On July 27, Vincent collapsed, a bullet in his chest. Two days later, he died at thirty-seven, his brother Theo at his side. His last words resounded like an echo: “La tristesse durera toujours — The sadness will last forever.”
Legacy: Colors as Testament
In less than ten years, he left over two thousand works. His art, ignored by his contemporaries, became after his death a universal treasure. Today, his canvases sell for staggering sums, exhibited in the world’s greatest museums. Yet behind this posthumous glory remains the man: fragile, torn, yet burning. His yellows blaze as cries of hope. His blues open abysses. His letters to Theo are fragments of a naked soul.
Van Gogh Today: Love Rediscovered
In museums, his works draw immense crowds. In Amsterdam, the Van Gogh Museum welcomes around 1.8 million visitors each year. In Paris, New York, Tokyo, his exhibitions attract throngs. Even immersive shows, where his paintings are projected on giant walls, gather shaken audiences, often in tears.
Why such impact? Because Van Gogh painted what we cannot say. Solitude, fever, the desire for beauty despite pain. His works become inner refuges. They whisper to each of us: “You are not alone in your storms.”
The Suspended Question: And He, What Does He See?
So, what does Vincent see if he contemplates this triumph?
He, for whom only a single sale is attested in his lifetime—The Red Vineyard, in Brussels, 1890. He, who believed himself ignored, despised, rejected.
Does he find peace, seeing millions cross oceans to approach his canvases? Does he smile, hearing himself called one of the greatest painters in history? Does he recognize, in the shaken gazes resting on his works, that his fevered nights have become places of consolation for all humanity?
This question unsettles. It also challenges our time: why must the artist die before being so deeply loved? Why could we not tell him, while he still breathed, that he had already saved the world through his colors?
Van Gogh and Poetic Resilience
Van Gogh embodies the essence of poetic resilience. His art does not deny pain: it transfigures it. He does not hide his fractures: he turns them into shards of light.
For Musarthis, he is more than a painter. He is a companion of the soul. His canvases teach us that beauty can surge at the heart of the storm. That to paint, to create, to write, to compose, is sometimes the only way to survive.
Vincent van Gogh did not paint for history, he painted to survive. Each canvas is an open wound, each color an attempt to hold on to life slipping away. His yellows blaze as cries of hope, his blues engulf like abysses, his wheat fields are battles, his starry nights cosmic tragedies.
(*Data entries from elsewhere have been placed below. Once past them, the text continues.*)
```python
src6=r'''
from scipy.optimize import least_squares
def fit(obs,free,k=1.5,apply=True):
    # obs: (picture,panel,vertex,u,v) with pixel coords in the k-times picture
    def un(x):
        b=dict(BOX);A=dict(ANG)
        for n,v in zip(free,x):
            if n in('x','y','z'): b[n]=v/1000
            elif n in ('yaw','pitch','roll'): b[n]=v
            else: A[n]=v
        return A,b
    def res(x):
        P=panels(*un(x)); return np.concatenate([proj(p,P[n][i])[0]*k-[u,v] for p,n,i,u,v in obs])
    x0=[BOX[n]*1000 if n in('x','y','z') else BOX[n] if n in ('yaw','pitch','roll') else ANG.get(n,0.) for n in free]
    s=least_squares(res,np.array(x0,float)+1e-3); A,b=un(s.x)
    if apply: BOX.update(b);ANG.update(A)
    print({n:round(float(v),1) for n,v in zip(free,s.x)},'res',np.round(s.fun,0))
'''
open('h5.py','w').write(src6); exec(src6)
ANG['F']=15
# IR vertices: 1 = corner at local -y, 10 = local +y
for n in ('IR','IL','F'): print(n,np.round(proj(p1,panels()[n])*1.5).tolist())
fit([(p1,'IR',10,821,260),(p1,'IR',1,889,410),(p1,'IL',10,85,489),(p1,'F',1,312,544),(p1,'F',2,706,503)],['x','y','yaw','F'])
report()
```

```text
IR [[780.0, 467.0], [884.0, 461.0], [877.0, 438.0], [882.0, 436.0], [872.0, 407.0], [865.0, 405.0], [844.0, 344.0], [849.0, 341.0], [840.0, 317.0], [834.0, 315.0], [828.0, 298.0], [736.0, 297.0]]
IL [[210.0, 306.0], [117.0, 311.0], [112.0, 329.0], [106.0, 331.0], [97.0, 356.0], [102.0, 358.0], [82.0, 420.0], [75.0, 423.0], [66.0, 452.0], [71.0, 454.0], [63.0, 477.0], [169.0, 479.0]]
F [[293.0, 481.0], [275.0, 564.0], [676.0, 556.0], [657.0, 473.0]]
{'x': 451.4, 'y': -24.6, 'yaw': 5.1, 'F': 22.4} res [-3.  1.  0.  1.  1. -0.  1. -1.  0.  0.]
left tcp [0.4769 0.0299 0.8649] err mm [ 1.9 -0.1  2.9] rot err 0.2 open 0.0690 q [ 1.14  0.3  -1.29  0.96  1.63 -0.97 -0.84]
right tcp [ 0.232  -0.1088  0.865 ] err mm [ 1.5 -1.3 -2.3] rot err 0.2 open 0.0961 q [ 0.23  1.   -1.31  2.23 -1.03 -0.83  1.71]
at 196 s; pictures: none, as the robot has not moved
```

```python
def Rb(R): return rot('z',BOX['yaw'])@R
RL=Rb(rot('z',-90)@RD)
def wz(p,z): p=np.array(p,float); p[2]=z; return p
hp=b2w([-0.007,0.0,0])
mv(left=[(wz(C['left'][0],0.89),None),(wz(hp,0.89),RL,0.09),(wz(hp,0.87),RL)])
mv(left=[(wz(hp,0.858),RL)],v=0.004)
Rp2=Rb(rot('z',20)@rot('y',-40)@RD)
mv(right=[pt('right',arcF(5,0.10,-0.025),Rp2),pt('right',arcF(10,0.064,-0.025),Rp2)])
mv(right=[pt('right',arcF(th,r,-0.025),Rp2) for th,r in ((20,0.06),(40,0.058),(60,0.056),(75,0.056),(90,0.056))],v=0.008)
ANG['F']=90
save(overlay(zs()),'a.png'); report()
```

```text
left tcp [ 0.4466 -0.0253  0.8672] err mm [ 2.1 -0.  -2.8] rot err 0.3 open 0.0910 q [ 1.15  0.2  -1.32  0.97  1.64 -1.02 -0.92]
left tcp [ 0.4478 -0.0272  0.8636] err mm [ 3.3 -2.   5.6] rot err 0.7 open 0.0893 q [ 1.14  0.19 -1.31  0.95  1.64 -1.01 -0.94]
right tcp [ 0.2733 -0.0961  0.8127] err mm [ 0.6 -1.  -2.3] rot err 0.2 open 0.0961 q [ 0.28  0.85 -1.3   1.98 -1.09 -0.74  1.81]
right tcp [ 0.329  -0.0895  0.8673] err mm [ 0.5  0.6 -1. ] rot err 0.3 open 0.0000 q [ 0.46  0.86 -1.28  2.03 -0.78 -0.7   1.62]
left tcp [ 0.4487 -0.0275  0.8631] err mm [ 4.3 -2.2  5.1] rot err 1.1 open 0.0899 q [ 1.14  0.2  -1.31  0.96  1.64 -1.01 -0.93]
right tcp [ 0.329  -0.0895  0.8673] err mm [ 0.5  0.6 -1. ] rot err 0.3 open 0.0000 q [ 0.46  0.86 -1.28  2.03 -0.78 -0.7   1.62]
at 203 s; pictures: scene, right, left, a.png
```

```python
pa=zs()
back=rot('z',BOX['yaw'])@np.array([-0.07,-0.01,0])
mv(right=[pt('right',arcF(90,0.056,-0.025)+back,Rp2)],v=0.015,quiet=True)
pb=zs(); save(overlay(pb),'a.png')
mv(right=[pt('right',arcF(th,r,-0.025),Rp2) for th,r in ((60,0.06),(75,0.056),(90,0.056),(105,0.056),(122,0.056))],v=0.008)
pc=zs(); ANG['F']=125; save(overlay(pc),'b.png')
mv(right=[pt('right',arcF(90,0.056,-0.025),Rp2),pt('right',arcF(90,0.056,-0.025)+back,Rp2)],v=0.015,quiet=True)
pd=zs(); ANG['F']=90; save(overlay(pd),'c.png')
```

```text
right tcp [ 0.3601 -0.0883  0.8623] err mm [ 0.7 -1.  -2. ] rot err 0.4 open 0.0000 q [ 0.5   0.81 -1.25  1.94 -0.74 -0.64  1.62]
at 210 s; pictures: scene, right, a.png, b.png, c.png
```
He died misunderstood, rejected, consumed by his own storms. Yet today his legacy radiates like a silent revenge. Crowds gather, shaken, before what he wrenched from his pain. And the question endures: what does he see, he who thought himself useless, when faced with the infinite love his canvases now inspire?
Van Gogh does not paint landscapes: he paints the struggle of a being against his own night. And that is his highest victory—transforming the unbearable into a beauty that crosses centuries: burning, fragile, eternal.
References
– Van Gogh Museum, Amsterdam.
– Steven Naifeh & Gregory White Smith, Van Gogh: The Life, Random House, 2011.
– Ingo F. Walther, Rainer Metzger, Van Gogh: The Complete Paintings, Taschen, 2012.
– Vincent van Gogh, Letters to Theo, Gallimard, 2009.
– Musée d’Orsay, Paris: Van Gogh collections.
– Ronald Pickvance, Van Gogh in Arles, Metropolitan Museum of Art, 1984.